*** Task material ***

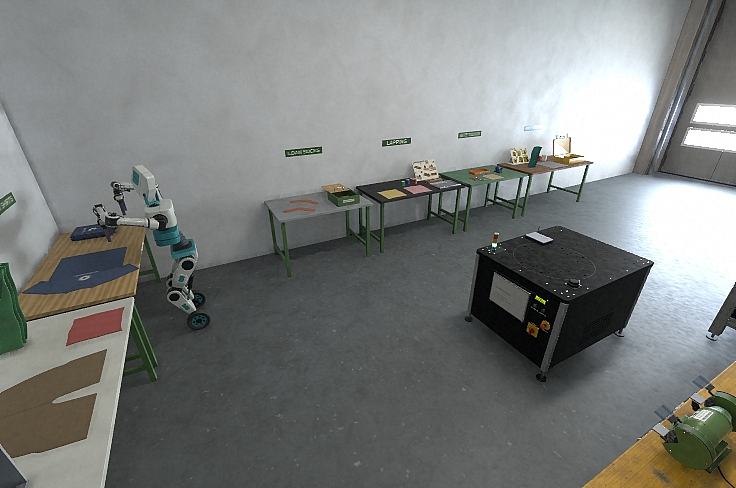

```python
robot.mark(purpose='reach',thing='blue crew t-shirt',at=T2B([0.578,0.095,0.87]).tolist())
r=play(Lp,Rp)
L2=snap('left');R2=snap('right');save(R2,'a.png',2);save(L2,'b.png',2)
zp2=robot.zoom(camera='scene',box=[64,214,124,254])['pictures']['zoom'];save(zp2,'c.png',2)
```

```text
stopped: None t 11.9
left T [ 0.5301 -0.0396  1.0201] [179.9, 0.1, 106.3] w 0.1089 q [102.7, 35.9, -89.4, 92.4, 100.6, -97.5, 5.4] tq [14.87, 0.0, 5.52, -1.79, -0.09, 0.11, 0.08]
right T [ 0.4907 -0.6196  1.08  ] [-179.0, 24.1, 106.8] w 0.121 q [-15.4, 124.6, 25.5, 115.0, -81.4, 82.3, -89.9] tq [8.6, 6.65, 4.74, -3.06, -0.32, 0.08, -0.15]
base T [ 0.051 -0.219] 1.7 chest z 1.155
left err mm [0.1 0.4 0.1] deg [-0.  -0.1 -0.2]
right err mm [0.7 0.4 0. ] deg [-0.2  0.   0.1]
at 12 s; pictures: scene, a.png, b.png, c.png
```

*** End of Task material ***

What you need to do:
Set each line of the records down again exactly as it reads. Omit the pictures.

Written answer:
```python
robot.mark(purpose='reach',thing='blue crew t-shirt',at=T2B([0.578,0.095,0.87]).tolist())
r=play(Lp,Rp)
L2=snap('left');R2=snap('right');save(R2,'a.png',2);save(L2,'b.png',2)
zp2=robot.zoom(camera='scene',box=[64,214,124,254])['pictures']['zoom'];save(zp2,'c.png',2)
```

```text
stopped: None t 11.9
left T [ 0.5301 -0.0396  1.0201] [179.9, 0.1, 106.3] w 0.1089 q [102.7, 35.9, -89.4, 92.4, 100.6, -97.5, 5.4] tq [14.87, 0.0, 5.52, -1.79, -0.09, 0.11, 0.08]
right T [ 0.4907 -0.6196  1.08  ] [-179.0, 24.1, 106.8] w 0.121 q [-15.4, 124.6, 25.5, 115.0, -81.4, 82.3, -89.9] tq [8.6, 6.65, 4.74, -3.06, -0.32, 0.08, -0.15]
base T [ 0.051 -0.219] 1.7 chest z 1.155
left err mm [0.1 0.4 0.1] deg [-0.  -0.1 -0.2]
right err mm [0.7 0.4 0. ] deg [-0.2  0.   0.1]
at 12 s; pictures: scene, a.png, b.png, c.png
```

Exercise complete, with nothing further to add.